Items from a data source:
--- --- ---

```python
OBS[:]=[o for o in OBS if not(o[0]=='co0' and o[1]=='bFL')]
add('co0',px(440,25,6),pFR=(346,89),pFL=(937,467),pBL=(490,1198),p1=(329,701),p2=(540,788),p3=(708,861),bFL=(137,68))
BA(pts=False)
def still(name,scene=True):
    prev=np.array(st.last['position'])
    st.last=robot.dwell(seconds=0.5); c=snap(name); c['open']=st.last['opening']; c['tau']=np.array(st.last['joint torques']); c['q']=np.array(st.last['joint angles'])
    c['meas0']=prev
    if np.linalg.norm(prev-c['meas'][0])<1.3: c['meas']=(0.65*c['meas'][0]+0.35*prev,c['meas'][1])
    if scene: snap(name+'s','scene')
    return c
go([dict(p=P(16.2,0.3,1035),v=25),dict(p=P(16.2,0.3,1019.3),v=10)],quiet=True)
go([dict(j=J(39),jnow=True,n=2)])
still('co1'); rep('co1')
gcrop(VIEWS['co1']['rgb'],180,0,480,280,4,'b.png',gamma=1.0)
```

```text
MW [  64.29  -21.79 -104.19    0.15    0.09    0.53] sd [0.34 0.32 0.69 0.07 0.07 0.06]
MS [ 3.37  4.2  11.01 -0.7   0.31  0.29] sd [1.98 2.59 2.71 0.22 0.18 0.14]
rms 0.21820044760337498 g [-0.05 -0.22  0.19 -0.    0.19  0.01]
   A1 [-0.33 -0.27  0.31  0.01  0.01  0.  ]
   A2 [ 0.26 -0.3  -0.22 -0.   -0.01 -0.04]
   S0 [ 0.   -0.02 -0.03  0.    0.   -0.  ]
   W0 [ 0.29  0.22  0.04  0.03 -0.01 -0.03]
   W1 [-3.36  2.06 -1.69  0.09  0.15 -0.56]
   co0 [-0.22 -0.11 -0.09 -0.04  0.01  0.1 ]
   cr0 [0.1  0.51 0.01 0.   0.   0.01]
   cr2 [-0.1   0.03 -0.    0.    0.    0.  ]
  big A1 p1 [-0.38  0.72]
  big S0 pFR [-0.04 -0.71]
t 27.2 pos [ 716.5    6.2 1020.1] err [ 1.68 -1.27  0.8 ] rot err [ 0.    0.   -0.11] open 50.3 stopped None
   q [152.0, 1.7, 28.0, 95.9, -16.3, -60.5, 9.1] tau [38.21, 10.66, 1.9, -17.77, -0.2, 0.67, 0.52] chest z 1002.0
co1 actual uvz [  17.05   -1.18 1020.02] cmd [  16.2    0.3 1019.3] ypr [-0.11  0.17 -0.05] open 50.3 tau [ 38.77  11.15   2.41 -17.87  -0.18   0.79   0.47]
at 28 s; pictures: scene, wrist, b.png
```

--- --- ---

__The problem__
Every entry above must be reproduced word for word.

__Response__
```python
OBS[:]=[o for o in OBS if not(o[0]=='co0' and o[1]=='bFL')]
add('co0',px(440,25,6),pFR=(346,89),pFL=(937,467),pBL=(490,1198),p1=(329,701),p2=(540,788),p3=(708,861),bFL=(137,68))
BA(pts=False)
def still(name,scene=True):
    prev=np.array(st.last['position'])
    st.last=robot.dwell(seconds=0.5); c=snap(name); c['open']=st.last['opening']; c['tau']=np.array(st.last['joint torques']); c['q']=np.array(st.last['joint angles'])
    c['meas0']=prev
    if np.linalg.norm(prev-c['meas'][0])<1.3: c['meas']=(0.65*c['meas'][0]+0.35*prev,c['meas'][1])
    if scene: snap(name+'s','scene')
    return c
go([dict(p=P(16.2,0.3,1035),v=25),dict(p=P(16.2,0.3,1019.3),v=10)],quiet=True)
go([dict(j=J(39),jnow=True,n=2)])
still('co1'); rep('co1')
gcrop(VIEWS['co1']['rgb'],180,0,480,280,4,'b.png',gamma=1.0)
```

```text
MW [  64.29  -21.79 -104.19    0.15    0.09    0.53] sd [0.34 0.32 0.69 0.07 0.07 0.06]
MS [ 3.37  4.2  11.01 -0.7   0.31  0.29] sd [1.98 2.59 2.71 0.22 0.18 0.14]
rms 0.21820044760337498 g [-0.05 -0.22  0.19 -0.    0.19  0.01]
   A1 [-0.33 -0.27  0.31  0.01  0.01  0.  ]
   A2 [ 0.26 -0.3  -0.22 -0.   -0.01 -0.04]
   S0 [ 0.   -0.02 -0.03  0.    0.   -0.  ]
   W0 [ 0.29  0.22  0.04  0.03 -0.01 -0.03]
   W1 [-3.36  2.06 -1.69  0.09  0.15 -0.56]
   co0 [-0.22 -0.11 -0.09 -0.04  0.01  0.1 ]
   cr0 [0.1  0.51 0.01 0.   0.   0.01]
   cr2 [-0.1   0.03 -0.    0.    0.    0.  ]
  big A1 p1 [-0.38  0.72]
  big S0 pFR [-0.04 -0.71]
t 27.2 pos [ 716.5    6.2 1020.1] err [ 1.68 -1.27  0.8 ] rot err [ 0.    0.   -0.11] open 50.3 stopped None
   q [152.0, 1.7, 28.0, 95.9, -16.3, -60.5, 9.1] tau [38.21, 10.66, 1.9, -17.77, -0.2, 0.67, 0.52] chest z 1002.0
co1 actual uvz [  17.05   -1.18 1020.02] cmd [  16.2    0.3 1019.3] ypr [-0.11  0.17 -0.05] open 50.3 tau [ 38.77  11.15   2.41 -17.87  -0.18   0.79   0.47]
at 28 s; pictures: scene, wrist, b.png
```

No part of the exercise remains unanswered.